Er fängt bei der US-Investmentbank Goldman Sachs an, arbeitet zunächst in London, später in Kanada. Doch im Jahr 2003 beendet er seine lukrative Karriere in der privaten Bankenbranche, um Vize-Gouverneur der Bank of Canada zu werden, also der Notenbank. Ex-Goldman-Kollegen sagen, Carney habe immer in den öffentlichen Dienst gewollt, um etwas zu bewegen, etwas zu verändern. Die Hochachtung vor dem Staatsdienst habe er von seinem Vater geerbt, heißt es. Doch zu Studentenzeiten war das Geld knapp. Da halfen die Posten bei Goldman Sachs zunächst, die Schulden wegen des teuren Studiums in Harvard zu begleichen.

Von der kanadischen Notenbank wechselt Carney ins Finanzministerium. 2008 geht es wieder zurück - als Chef der Bank of Canada. Damit ist er damals der jüngste Chef einer Zentralbank in den Industriestaaten. Dem Volkswirt ist es aber wichtig, nicht abgehoben zu wirken. Einem kanadischen Journalisten, der sich mit ihm in einer Sushi-Bar treffen will, sagt er, das sei unangemessen - und schlägt eine Burger-Bar vor. Und seine erste Dienstfahrt zur Bank of England inmitten Londons Finanzviertel absolviert er nicht in einer Limousine, sondern mit der U-Bahn.

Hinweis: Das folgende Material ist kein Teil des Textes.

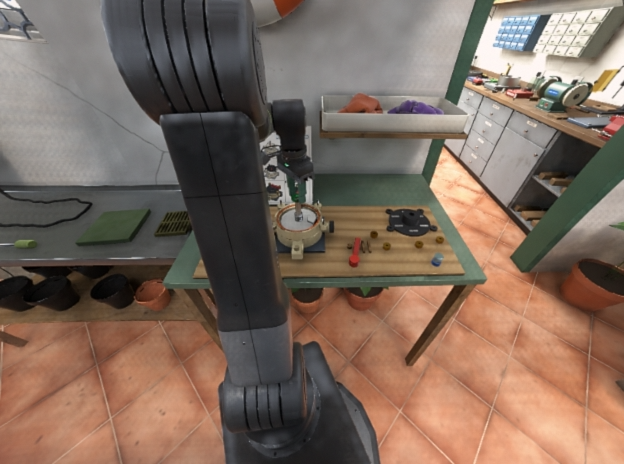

Die Ausgaben für das traditionsreiche Sommerfest der Notenbank kappt er. Zudem ändert er das Sportprogramm der Feier: Früher spielten die Währungshüter Cricket, aber das findet er zu elitär. Carney ordnet an, auf Brennball umzusteigen. Daneben stehen Fußball und Eierlöffellaufen auf dem Programm. Neue Zeiten für die altehrwürdige Notenbank.